Paul Biegler acceptera finalement de devenir l’avocat du lieutenant Manion. Pour ne pas distraire le spectateur et rester concentré sur ce qui lui importe, Preminger déjoue toutes les règles du film de prétoire : la caméra n’entre dans le tribunal qu’après une heure de film, on ne verra ni le jury, ni les délibérations, très peu du public et on ignorera les plaidoiries. Il choisit des personnages peu susceptibles de susciter l’empathie des spectateurs : l’accusé est un militaire retors aux motivations obscures, mais visiblement tordues, pour ne pas dire perverses. Laura, sa femme est une sorte de bombe sensuelle et sexuelle d’une ingénuité surjouée qui fascine et déroute au sens propre les hommes qui la croisent. La victime, le violeur, n’est qu’une brute pour laquelle il est difficile d’éprouver la moindre compassion. Pendant le procès rien ne se déroule comme prévu et l’attention se focalise sur la personnalité de la femme de l’accusé, puis sur sa petite culotte sans qu’il n’y ait de rapport établi entre ces faits et la recherche de la vérité. Dès le début du procès, Biegler, l’avocat, engage les débats sur la piste du viol de la femme du lieutenant, démonstration hors sujet et contestée par l’accusation que le président du tribunal demande au jury de ne pas prendre en compte. L’accusé, le lieutenant Manion se penche à l’oreille de son avocat et s’étonne : « Comment on force le jury à oublier ce qu’il a entendu ? » et l’avocat répond : « On ne le force pas… justement ».
C’est bien la question qui taraude Preminger, celle de l’étrange rapport qui se noue entre parole et vérité dans l’opération symbolique qu’est un procès d’assise. La pratique de la parole et son rapport à la vérité préoccupe l’avocat, mais aussi le psychologue et le psychanalyste et c’est à ce titre que le film de Preminger dépasse la simple description du système judiciaire américain.

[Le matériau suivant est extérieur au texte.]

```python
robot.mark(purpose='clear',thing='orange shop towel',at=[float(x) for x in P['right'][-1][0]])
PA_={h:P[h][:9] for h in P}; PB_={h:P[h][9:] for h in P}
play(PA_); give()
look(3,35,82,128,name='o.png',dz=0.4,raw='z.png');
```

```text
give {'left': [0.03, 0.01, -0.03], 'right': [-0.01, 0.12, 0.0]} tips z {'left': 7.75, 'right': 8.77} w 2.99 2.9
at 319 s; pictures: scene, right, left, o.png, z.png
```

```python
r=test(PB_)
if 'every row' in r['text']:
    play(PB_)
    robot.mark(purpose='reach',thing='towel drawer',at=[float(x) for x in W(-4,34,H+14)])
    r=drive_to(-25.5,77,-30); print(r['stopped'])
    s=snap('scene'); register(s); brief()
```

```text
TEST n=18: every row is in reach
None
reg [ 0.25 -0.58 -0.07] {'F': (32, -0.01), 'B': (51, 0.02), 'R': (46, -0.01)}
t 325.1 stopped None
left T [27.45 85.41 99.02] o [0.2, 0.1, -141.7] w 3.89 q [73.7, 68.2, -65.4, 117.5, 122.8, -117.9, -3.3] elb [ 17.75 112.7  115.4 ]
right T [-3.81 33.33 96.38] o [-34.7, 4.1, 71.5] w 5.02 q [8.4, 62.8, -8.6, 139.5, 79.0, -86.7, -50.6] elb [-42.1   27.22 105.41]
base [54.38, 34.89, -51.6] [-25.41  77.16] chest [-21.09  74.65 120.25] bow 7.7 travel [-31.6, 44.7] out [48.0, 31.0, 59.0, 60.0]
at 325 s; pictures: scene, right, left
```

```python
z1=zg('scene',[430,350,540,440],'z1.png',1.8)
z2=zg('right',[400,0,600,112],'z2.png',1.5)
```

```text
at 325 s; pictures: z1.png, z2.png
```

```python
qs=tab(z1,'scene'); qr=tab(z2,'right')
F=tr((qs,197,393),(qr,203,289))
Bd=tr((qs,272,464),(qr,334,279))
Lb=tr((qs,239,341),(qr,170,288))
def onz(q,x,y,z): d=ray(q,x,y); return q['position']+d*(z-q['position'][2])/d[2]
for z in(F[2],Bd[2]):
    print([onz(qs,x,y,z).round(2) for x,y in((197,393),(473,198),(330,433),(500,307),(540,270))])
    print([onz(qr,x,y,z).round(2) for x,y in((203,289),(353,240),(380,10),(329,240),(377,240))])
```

Comment la parole comme acte, découpe, tranche et ouvre des perspectives qui défient la raison, la logique et imprime sa marque dans le processus de reconstitution des faits ? Le passé est effectivement passé, il est donc impossible de le convoquer dans le prétoire pour atteindre la vérité, si ce n’est pas le biais de la parole, mais la parole est faillible, incertaine, paradoxale et surtout, elle n’est pas réductible à la communication, elle n’est pas un message qui vient du passé, elle se déploie dans l’actuel et elle est nécessairement sujette à interprétation. Le procès de l’affaire Manion suit son cours et au terme d’une étonnante errance verbale, « la justice passe » selon l’expression et produit un verdict, puisque telle est sa fonction. Tout le monde semble soulagé, le public, l‘avocat et les spectateurs, mais on se demande bien pour quelles raisons ; le procès a permis d’établir certains faits, mais d’immenses zones d’ombres subsistent et surtout les motivations de l’accusé et de sa femme restent toujours aussi obscures. Le lendemain, l’avocat et son vieil ami ex-alcoolique se retrouvent devant les poubelles du camping à l’endroit où le lieutenant et sa femme avaient installé leur caravane. Ils ont plié bagages sans régler leurs dettes à l’égard de leur avocat. Les deux compères s’interrogent sur le sens et la portée des évènements qu’ils viennent de vivre. La scène est étrange et le lieu choisi par Preminger pour terminer son film, explicite. L’avocat et son acolyte repartent vers de nouvelles aventures et espèrent de nouveaux clients, mais la scène laisse un goût amer. Lacan dans l’un de ses derniers écrits, conçu dans des conditions houleuses et contestées, affirmait que « le psychanalyste a horreur de son acte ». On peut y associer la pratique de la parole de l’avocat. Preminger nous en livre une étonnante illustration. Son film, mystérieux, étrange est une des plus belles réussites du cinéma américain.